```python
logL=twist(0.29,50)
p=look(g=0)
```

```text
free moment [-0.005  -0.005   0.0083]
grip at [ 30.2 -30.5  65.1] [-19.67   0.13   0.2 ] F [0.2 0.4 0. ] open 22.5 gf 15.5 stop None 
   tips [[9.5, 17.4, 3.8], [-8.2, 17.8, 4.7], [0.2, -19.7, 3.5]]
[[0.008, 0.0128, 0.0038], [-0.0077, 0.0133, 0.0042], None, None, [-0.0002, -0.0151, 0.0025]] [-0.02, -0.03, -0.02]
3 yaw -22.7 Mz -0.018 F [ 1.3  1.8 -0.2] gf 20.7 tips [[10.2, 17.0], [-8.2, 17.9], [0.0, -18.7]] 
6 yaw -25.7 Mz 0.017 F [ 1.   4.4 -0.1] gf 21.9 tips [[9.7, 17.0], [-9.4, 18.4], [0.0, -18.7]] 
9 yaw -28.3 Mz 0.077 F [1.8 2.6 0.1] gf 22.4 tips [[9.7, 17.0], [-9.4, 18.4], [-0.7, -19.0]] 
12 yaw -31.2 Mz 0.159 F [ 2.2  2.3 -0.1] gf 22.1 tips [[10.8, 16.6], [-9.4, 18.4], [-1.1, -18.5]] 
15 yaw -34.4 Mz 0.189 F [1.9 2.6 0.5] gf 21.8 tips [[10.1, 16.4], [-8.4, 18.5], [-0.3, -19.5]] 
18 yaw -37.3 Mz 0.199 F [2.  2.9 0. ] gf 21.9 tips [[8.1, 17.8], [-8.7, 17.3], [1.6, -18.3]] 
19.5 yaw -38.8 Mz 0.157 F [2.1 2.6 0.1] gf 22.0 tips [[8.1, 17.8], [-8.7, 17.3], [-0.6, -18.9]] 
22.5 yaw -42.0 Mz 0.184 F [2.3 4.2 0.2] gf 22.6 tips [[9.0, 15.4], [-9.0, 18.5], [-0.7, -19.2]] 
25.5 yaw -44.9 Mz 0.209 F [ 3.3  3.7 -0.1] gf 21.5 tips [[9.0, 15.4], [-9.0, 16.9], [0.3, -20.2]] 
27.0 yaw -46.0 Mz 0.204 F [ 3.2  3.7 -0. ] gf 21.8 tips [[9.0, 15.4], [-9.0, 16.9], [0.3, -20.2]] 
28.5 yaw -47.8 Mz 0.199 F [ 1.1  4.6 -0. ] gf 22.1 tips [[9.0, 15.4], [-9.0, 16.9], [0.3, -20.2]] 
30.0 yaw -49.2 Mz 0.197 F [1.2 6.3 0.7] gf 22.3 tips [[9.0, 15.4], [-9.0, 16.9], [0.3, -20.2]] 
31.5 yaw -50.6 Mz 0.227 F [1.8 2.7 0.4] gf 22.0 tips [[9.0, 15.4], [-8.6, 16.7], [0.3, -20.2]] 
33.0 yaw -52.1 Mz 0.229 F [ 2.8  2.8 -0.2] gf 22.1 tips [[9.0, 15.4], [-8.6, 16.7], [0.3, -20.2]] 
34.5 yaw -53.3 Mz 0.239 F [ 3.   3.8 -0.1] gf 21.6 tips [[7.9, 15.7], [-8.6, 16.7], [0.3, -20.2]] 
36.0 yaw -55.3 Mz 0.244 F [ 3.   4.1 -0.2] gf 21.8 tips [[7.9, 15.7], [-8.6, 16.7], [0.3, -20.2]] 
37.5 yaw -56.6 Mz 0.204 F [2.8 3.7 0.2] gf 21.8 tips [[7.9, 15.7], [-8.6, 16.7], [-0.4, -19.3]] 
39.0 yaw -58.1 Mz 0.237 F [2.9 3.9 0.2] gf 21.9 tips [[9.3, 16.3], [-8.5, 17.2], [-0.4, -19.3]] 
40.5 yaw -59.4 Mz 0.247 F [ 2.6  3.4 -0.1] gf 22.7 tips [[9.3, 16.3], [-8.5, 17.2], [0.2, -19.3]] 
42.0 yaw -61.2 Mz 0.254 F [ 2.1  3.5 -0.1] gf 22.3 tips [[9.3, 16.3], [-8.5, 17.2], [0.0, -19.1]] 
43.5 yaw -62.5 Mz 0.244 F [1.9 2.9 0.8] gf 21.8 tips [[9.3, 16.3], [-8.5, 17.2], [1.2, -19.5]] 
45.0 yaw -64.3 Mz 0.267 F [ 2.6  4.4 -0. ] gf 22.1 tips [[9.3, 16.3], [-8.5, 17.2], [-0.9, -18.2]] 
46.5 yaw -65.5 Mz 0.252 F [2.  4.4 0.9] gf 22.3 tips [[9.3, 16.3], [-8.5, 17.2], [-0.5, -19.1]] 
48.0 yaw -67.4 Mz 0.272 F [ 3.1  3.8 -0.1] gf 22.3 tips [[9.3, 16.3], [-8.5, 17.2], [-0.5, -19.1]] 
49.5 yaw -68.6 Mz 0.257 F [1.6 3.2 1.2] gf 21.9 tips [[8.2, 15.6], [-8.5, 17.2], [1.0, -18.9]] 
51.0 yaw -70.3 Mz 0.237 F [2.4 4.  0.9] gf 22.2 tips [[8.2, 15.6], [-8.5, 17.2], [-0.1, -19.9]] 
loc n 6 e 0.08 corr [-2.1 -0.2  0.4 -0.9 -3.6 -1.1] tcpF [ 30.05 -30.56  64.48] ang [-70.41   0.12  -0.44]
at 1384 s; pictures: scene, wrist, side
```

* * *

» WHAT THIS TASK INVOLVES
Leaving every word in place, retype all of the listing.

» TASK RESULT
```python
logL=twist(0.29,50)
p=look(g=0)
```

```text
free moment [-0.005  -0.005   0.0083]
grip at [ 30.2 -30.5  65.1] [-19.67   0.13   0.2 ] F [0.2 0.4 0. ] open 22.5 gf 15.5 stop None 
   tips [[9.5, 17.4, 3.8], [-8.2, 17.8, 4.7], [0.2, -19.7, 3.5]]
[[0.008, 0.0128, 0.0038], [-0.0077, 0.0133, 0.0042], None, None, [-0.0002, -0.0151, 0.0025]] [-0.02, -0.03, -0.02]
3 yaw -22.7 Mz -0.018 F [ 1.3  1.8 -0.2] gf 20.7 tips [[10.2, 17.0], [-8.2, 17.9], [0.0, -18.7]] 
6 yaw -25.7 Mz 0.017 F [ 1.   4.4 -0.1] gf 21.9 tips [[9.7, 17.0], [-9.4, 18.4], [0.0, -18.7]] 
9 yaw -28.3 Mz 0.077 F [1.8 2.6 0.1] gf 22.4 tips [[9.7, 17.0], [-9.4, 18.4], [-0.7, -19.0]] 
12 yaw -31.2 Mz 0.159 F [ 2.2  2.3 -0.1] gf 22.1 tips [[10.8, 16.6], [-9.4, 18.4], [-1.1, -18.5]] 
15 yaw -34.4 Mz 0.189 F [1.9 2.6 0.5] gf 21.8 tips [[10.1, 16.4], [-8.4, 18.5], [-0.3, -19.5]] 
18 yaw -37.3 Mz 0.199 F [2.  2.9 0. ] gf 21.9 tips [[8.1, 17.8], [-8.7, 17.3], [1.6, -18.3]] 
19.5 yaw -38.8 Mz 0.157 F [2.1 2.6 0.1] gf 22.0 tips [[8.1, 17.8], [-8.7, 17.3], [-0.6, -18.9]] 
22.5 yaw -42.0 Mz 0.184 F [2.3 4.2 0.2] gf 22.6 tips [[9.0, 15.4], [-9.0, 18.5], [-0.7, -19.2]] 
25.5 yaw -44.9 Mz 0.209 F [ 3.3  3.7 -0.1] gf 21.5 tips [[9.0, 15.4], [-9.0, 16.9], [0.3, -20.2]] 
27.0 yaw -46.0 Mz 0.204 F [ 3.2  3.7 -0. ] gf 21.8 tips [[9.0, 15.4], [-9.0, 16.9], [0.3, -20.2]] 
28.5 yaw -47.8 Mz 0.199 F [ 1.1  4.6 -0. ] gf 22.1 tips [[9.0, 15.4], [-9.0, 16.9], [0.3, -20.2]] 
30.0 yaw -49.2 Mz 0.197 F [1.2 6.3 0.7] gf 22.3 tips [[9.0, 15.4], [-9.0, 16.9], [0.3, -20.2]] 
31.5 yaw -50.6 Mz 0.227 F [1.8 2.7 0.4] gf 22.0 tips [[9.0, 15.4], [-8.6, 16.7], [0.3, -20.2]] 
33.0 yaw -52.1 Mz 0.229 F [ 2.8  2.8 -0.2] gf 22.1 tips [[9.0, 15.4], [-8.6, 16.7], [0.3, -20.2]] 
34.5 yaw -53.3 Mz 0.239 F [ 3.   3.8 -0.1] gf 21.6 tips [[7.9, 15.7], [-8.6, 16.7], [0.3, -20.2]] 
36.0 yaw -55.3 Mz 0.244 F [ 3.   4.1 -0.2] gf 21.8 tips [[7.9, 15.7], [-8.6, 16.7], [0.3, -20.2]] 
37.5 yaw -56.6 Mz 0.204 F [2.8 3.7 0.2] gf 21.8 tips [[7.9, 15.7], [-8.6, 16.7], [-0.4, -19.3]] 
39.0 yaw -58.1 Mz 0.237 F [2.9 3.9 0.2] gf 21.9 tips [[9.3, 16.3], [-8.5, 17.2], [-0.4, -19.3]] 
40.5 yaw -59.4 Mz 0.247 F [ 2.6  3.4 -0.1] gf 22.7 tips [[9.3, 16.3], [-8.5, 17.2], [0.2, -19.3]] 
42.0 yaw -61.2 Mz 0.254 F [ 2.1  3.5 -0.1] gf 22.3 tips [[9.3, 16.3], [-8.5, 17.2], [0.0, -19.1]] 
43.5 yaw -62.5 Mz 0.244 F [1.9 2.9 0.8] gf 21.8 tips [[9.3, 16.3], [-8.5, 17.2], [1.2, -19.5]] 
45.0 yaw -64.3 Mz 0.267 F [ 2.6  4.4 -0. ] gf 22.1 tips [[9.3, 16.3], [-8.5, 17.2], [-0.9, -18.2]] 
46.5 yaw -65.5 Mz 0.252 F [2.  4.4 0.9] gf 22.3 tips [[9.3, 16.3], [-8.5, 17.2], [-0.5, -19.1]] 
48.0 yaw -67.4 Mz 0.272 F [ 3.1  3.8 -0.1] gf 22.3 tips [[9.3, 16.3], [-8.5, 17.2], [-0.5, -19.1]] 
49.5 yaw -68.6 Mz 0.257 F [1.6 3.2 1.2] gf 21.9 tips [[8.2, 15.6], [-8.5, 17.2], [1.0, -18.9]] 
51.0 yaw -70.3 Mz 0.237 F [2.4 4.  0.9] gf 22.2 tips [[8.2, 15.6], [-8.5, 17.2], [-0.1, -19.9]] 
loc n 6 e 0.08 corr [-2.1 -0.2  0.4 -0.9 -3.6 -1.1] tcpF [ 30.05 -30.56  64.48] ang [-70.41   0.12  -0.44]
at 1384 s; pictures: scene, wrist, side
```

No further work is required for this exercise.